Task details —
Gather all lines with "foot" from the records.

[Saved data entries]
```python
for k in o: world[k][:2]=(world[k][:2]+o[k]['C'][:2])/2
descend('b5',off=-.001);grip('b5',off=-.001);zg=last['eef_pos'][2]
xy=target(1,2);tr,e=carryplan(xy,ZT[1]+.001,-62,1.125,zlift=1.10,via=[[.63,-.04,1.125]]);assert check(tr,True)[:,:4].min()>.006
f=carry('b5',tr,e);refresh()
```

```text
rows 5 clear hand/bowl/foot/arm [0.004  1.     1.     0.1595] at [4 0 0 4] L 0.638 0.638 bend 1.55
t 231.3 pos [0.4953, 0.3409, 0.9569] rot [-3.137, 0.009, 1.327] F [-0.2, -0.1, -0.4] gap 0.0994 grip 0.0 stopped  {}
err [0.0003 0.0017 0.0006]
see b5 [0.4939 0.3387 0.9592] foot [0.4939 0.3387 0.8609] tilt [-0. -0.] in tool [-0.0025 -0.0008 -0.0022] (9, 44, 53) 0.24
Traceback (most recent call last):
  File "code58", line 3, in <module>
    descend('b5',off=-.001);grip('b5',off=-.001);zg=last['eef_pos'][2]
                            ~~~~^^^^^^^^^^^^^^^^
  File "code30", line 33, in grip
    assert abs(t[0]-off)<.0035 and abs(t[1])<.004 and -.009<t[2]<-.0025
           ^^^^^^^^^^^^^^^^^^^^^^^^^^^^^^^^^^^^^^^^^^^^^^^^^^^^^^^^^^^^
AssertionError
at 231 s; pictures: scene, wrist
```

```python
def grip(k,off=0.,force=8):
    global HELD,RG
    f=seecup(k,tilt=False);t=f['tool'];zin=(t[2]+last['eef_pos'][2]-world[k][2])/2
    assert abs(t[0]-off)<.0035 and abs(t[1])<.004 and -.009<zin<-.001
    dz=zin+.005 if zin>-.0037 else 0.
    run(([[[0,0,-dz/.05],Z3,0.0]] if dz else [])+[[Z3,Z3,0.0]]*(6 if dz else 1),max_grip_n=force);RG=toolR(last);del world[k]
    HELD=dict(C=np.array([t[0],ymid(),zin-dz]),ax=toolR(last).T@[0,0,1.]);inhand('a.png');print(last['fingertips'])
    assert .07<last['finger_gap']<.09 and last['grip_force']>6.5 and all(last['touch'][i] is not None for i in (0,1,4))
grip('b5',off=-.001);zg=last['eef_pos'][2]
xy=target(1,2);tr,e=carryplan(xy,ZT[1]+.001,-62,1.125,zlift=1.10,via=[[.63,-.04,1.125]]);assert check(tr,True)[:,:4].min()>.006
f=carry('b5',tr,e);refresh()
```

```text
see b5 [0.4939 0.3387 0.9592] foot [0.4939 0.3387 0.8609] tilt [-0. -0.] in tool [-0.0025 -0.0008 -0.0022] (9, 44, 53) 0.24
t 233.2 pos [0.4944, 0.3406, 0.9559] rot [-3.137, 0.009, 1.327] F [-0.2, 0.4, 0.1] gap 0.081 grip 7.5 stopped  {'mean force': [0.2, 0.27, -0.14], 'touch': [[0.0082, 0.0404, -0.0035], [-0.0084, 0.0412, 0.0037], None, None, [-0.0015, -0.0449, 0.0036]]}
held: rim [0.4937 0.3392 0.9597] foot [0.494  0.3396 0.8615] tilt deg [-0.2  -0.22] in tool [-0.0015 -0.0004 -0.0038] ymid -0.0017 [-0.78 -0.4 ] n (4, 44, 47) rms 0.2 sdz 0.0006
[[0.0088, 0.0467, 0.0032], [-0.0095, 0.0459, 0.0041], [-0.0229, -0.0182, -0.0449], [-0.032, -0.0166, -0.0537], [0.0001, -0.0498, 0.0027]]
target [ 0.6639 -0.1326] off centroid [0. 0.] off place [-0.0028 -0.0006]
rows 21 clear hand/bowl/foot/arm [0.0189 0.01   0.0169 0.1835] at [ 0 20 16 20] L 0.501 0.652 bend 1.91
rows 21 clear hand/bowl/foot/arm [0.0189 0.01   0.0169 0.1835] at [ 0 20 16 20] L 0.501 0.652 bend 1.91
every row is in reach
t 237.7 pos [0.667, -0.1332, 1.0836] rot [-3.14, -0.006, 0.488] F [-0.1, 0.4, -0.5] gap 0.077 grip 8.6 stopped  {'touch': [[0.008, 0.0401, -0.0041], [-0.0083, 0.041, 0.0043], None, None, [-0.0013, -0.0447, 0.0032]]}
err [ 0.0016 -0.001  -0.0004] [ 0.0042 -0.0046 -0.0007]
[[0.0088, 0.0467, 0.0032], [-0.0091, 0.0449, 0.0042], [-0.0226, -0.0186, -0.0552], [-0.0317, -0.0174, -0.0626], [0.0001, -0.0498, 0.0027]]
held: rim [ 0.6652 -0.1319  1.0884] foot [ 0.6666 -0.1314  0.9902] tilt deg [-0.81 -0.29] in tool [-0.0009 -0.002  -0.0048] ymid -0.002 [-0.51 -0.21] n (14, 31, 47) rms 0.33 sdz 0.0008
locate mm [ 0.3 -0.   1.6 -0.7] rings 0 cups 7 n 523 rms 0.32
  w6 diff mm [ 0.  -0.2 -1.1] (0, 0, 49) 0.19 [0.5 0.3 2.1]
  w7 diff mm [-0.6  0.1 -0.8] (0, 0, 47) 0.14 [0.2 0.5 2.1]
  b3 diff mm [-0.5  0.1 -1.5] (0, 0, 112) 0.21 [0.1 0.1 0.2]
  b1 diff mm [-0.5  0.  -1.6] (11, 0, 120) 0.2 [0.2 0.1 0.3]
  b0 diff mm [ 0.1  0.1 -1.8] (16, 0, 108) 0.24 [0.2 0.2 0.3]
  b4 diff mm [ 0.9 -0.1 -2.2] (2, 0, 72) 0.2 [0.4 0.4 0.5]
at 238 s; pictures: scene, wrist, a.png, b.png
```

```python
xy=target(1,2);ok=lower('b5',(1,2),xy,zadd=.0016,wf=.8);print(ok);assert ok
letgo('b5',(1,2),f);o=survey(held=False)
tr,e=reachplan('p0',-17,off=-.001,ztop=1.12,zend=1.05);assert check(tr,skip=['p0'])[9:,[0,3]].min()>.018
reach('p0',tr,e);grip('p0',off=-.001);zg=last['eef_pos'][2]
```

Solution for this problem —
rows 5 clear hand/bowl/foot/arm [0.004  1.     1.     0.1595] at [4 0 0 4] L 0.638 0.638 bend 1.55
see b5 [0.4939 0.3387 0.9592] foot [0.4939 0.3387 0.8609] tilt [-0. -0.] in tool [-0.0025 -0.0008 -0.0022] (9, 44, 53) 0.24
see b5 [0.4939 0.3387 0.9592] foot [0.4939 0.3387 0.8609] tilt [-0. -0.] in tool [-0.0025 -0.0008 -0.0022] (9, 44, 53) 0.24
held: rim [0.4937 0.3392 0.9597] foot [0.494  0.3396 0.8615] tilt deg [-0.2  -0.22] in tool [-0.0015 -0.0004 -0.0038] ymid -0.0017 [-0.78 -0.4 ] n (4, 44, 47) rms 0.2 sdz 0.0006
rows 21 clear hand/bowl/foot/arm [0.0189 0.01   0.0169 0.1835] at [ 0 20 16 20] L 0.501 0.652 bend 1.91
rows 21 clear hand/bowl/foot/arm [0.0189 0.01   0.0169 0.1835] at [ 0 20 16 20] L 0.501 0.652 bend 1.91
held: rim [ 0.6652 -0.1319  1.0884] foot [ 0.6666 -0.1314  0.9902] tilt deg [-0.81 -0.29] in tool [-0.0009 -0.002  -0.0048] ymid -0.002 [-0.51 -0.21] n (14, 31, 47) rms 0.33 sdz 0.0008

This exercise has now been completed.